Turning off augmentations is advantageous when the data set is very small because the augmentations could overfit any noise present in the original data, and also because the resulting relationship is simpler and more intuitive.
Configuring lambda and augmentation in your calculation
Now that you know about the regularisation parameter (or lambda) and data augmentation, let’s see them in the context of a prediction calculation:
MODEL_QUANTILE("model=rl, lambda=0.05", 0.5, SUM([Profit]), "augmentation=off", SUM([Sales]))
Below is a table that quickly summarises if changing the augmentation and lambda from the default affects the linear models:
|Linear regression||Yes||Not applicable|
Considerations for regularisation and augmentation
If you have the wrong model for your data, then changing the regularisation parameter or augmentation isn’t likely to produce significantly better results. Consider reviewing if the data types are correct (measures vs dimensions). If the underlying data is a time series, for instance, consider using Gaussian process regression instead, by changing the model in your table calculation with model=gp.
Because OLS is not regularised, there is no lambda value that can be changed.
If your data set is extremely small and you have dimensions (especially high cardinality dimensions), then consider using ridge regression by adding model=rl to your table calculation.
All things being equal (for the same data set, given augmentation is on or off), a low lambda may improve fit, but hurt generalisation (cause overfitting).
Conversely, a high lambda may push the fit to be a constant model, with no dependence on any of the predictor. This will reduce the model capacity (cause underfitting).
This example shows the relationship between average cholesterol and heart disease in males and females, where males are represented by square marks and females are represented by circles.
In the first visualisation, the blue marks indicate the prediction target and the orange marks are the modelled values.

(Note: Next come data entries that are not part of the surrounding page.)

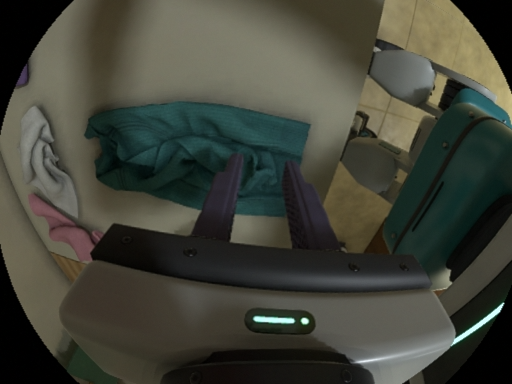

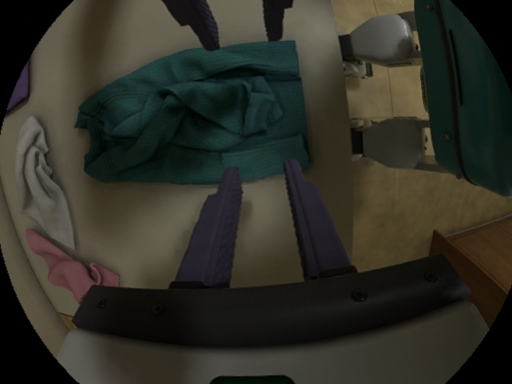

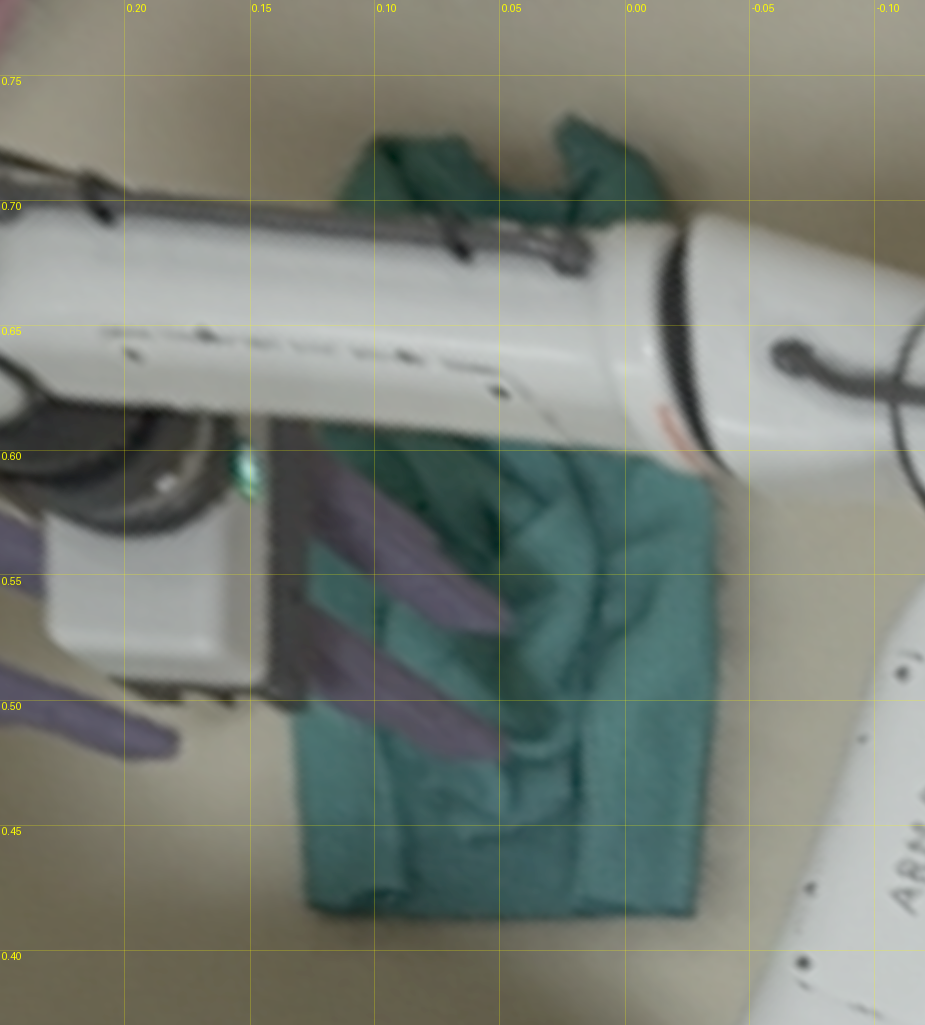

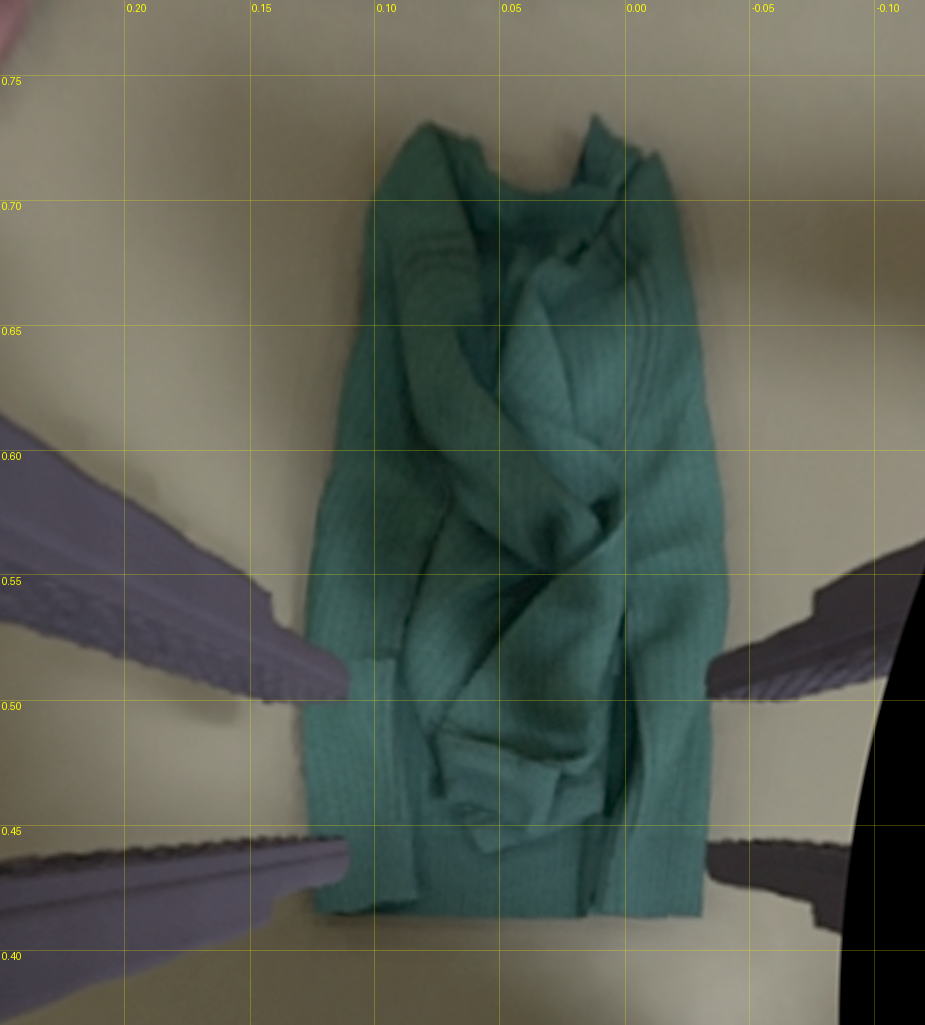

You can see that the data is very noisy, and that with augmentation turned on and a small lambda value of 0.01, we see unrealistic heart disease rates greater than 1. There is far too steep of a dependence, probably due to all the outliers in the noisy data.
In the next visualisation, we compare the prediction target with a different model, with augmentation turned off and a lambda value off 10. Notice that this model is more realistic, and no marks exceed a disease rate of 1.
Next, let’s look at another real-world example using ridership data for Boston’s Bluebikes (formerly Hubway) bike sharing system. In this case, linear regression works well. Compare the following visualisations, aggregated to quarters of 2017:
Neither is prone to overfitting much, so the dependence on lambda is weak for a small lambda.
Now look at this last visualisation:
Notice that as lambda increases, the fit flattens to no slope (that is, becomes over-regularised or “underfit”).